News Corp. chief Rupert Murdoch weighed in on the news crisis currently rocking the BBC.
Director-General George Entwistle resigned from the BBC on Saturday after a news program falsely accused a politician of child abuse. The devastating misreport came just weeks after the same program, "Newsnight," became the center of one of the worst scandals in the BBC's history, due to its decision to scrap an investigative report outing iconic British television host Jimmy Savile as a serial child sex abuser.
Murdoch, whose media empire suffered deeply from the phone hacking scandal that led to the closing of the News of the World tabloid, multiple arrests, parliamentary hearings and a press ethics inquiry, tweeted about the scandal the BBC currently faces.
"BBC getting into deeper mess. After Savile scandal, now prominent news program falsely names senior pol as paedophile," he wrote on Saturday before Entwistle resigned. "Editor- in- chief apologises and pleads total ignorance. Press having field day! What are editors for?"
After Entwistle's resignation, Murdoch added, "Now BBC will probably split editor-in- chief and Director General jobs.Would be much better. Guess FT Hislop real sleeper candidate."
Reuters' Michael Holden and Kate Holton provided some insight into Murdoch's response to the scandal when they reported on the BBC's loaded relationship with its competitors.
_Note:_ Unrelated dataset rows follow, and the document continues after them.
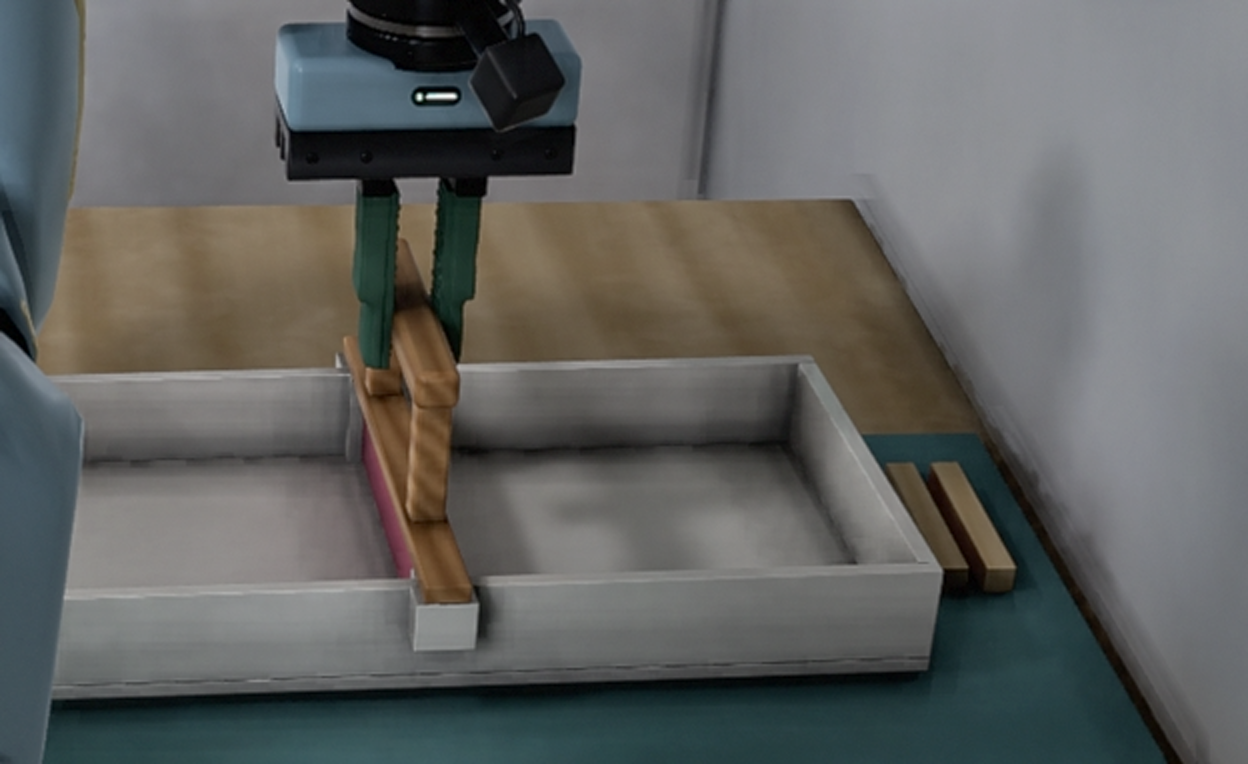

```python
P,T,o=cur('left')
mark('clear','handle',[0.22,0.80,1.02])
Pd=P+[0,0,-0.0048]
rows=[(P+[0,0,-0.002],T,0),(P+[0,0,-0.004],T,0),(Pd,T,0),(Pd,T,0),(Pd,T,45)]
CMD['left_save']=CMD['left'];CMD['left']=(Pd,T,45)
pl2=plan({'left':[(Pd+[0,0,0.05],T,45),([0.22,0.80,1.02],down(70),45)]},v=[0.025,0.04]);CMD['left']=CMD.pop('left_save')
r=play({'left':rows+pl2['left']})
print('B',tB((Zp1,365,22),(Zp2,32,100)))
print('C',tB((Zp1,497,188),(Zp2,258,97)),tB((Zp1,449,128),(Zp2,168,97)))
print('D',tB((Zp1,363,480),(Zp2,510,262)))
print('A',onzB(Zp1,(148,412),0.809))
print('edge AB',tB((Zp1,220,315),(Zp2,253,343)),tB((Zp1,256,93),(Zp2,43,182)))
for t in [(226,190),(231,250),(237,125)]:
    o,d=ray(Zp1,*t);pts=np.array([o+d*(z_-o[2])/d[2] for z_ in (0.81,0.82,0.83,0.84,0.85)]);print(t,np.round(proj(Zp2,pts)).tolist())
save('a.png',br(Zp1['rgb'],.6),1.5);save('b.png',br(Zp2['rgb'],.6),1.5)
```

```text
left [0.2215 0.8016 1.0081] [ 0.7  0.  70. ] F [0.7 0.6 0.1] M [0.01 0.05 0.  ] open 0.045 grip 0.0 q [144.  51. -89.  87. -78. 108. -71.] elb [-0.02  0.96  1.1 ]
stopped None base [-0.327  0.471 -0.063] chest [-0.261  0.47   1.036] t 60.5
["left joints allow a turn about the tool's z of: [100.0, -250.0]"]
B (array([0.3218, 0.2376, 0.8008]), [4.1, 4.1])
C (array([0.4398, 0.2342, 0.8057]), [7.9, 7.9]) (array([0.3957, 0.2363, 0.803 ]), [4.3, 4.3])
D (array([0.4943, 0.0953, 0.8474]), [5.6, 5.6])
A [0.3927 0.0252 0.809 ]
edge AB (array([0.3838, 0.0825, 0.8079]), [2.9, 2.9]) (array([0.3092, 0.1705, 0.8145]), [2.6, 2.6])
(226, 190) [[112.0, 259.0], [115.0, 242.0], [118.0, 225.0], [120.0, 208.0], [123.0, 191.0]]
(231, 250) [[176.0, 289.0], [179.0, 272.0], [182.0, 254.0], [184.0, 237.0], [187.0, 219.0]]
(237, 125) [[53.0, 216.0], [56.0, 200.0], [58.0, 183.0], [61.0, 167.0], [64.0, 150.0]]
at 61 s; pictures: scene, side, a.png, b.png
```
They wrote, "While respected around the world, the BBC has long been resented by its commercial rivals, who argue the licence fee gives it an unfair advantage and distorts the market. Murdoch's Sun tabloid gleefully reported Entwistle's departure with the headline 'Bye Bye Chump' and [BBC chairman Chris] Patten said News Corp and others would put the boot in, happy to deflect attention after a phone-hacking scandal put the newspaper industry under painful, intense scrutiny."